A chocolate ad, a Phil Collins drum solo and a full-size gorilla losing itself in the moment. I was still in Germany, where ads felt safe and tidy, and seeing that Cadbury ad felt like discovering a parallel universe. I didn’t know ads could be that strange. It felt bold, surreal and strangely emotional. It made me want in.
There was something magnetic about UK advertising, the way it leaned into character and chaos. I started in traditional adland in 2012, but five years ago Oscar and I made the switch into the earned space at Edelman. We wanted to make work that people talk about, that people share not because they’re targeted, but because it hits something real. Since then, it has been concept decks, pitch deadlines, reactive madness and chasing ideas that don’t just sell, but stick.
What keeps it interesting is that inspiration is everywhere. Sometimes it’s in a TikTok comment section, sometimes it’s walking through the V&A East Storehouse, surrounded by colour, contrast and random beauty. You can get so close to everything in that space, like you’re being let into someone’s private, curated chaos. It reminds me that ideas don’t have to be neat. They just have to connect.
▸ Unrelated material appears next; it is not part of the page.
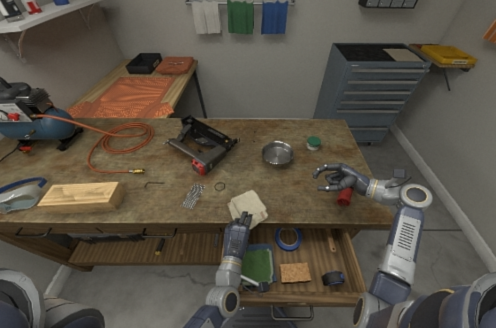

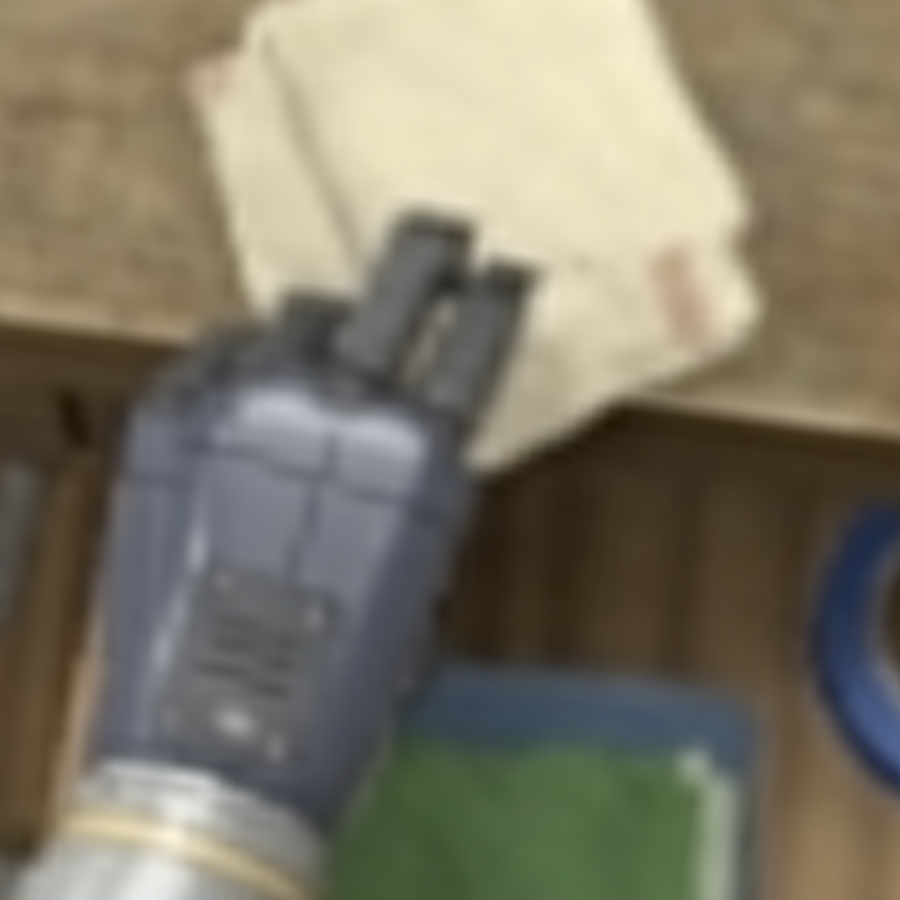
Cannes was a jolt of that too. I was part of See It Be It in 2022 and left with a head full of stories from creative women around the world. Not just shiny reels, but honest conversations about pressure, ambition, failure and momentum. I stopped thinking about having one creative hero. It’s the work that inspires me now.
This year’s standouts, “Caption with Intention,” AXA’s “Three Words,” Channel 4’s “Considering What?” and “The Final Copy of Ilon Specht,” all stayed with me. Not because they were clever, but because they felt necessary. Because they came from somewhere deeper than just strategy.
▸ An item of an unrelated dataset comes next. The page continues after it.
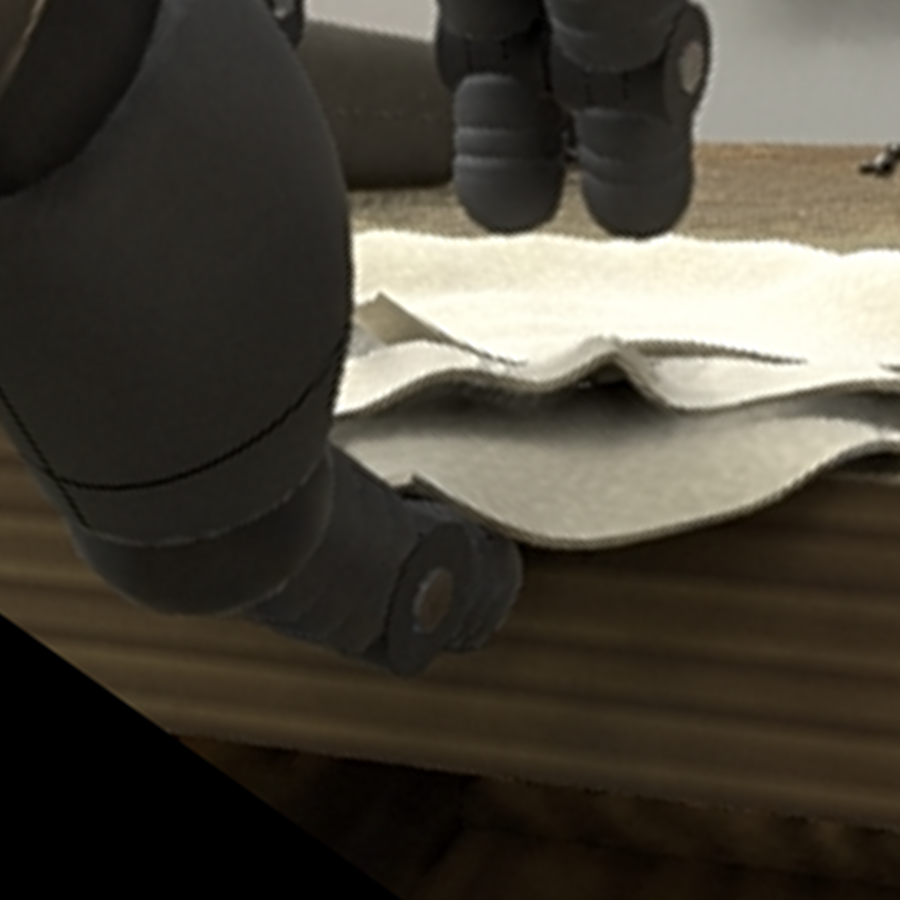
I try to bring a bit of that into the everyday. My day usually starts with Oscar. We check in, plan what’s ahead and get each other in the zone. From there, it depends what the calendar throws at me. Briefs, brainstorms, reviews, last minute pivots. Some days are about building something from scratch, others are about protecting the original spark.
What keeps me going is that it never stops shifting. AI, new platforms, new formats, all of it just means more ways to tell better stories. And as long as there’s space for weird, emotional, surprising ideas, I’m in.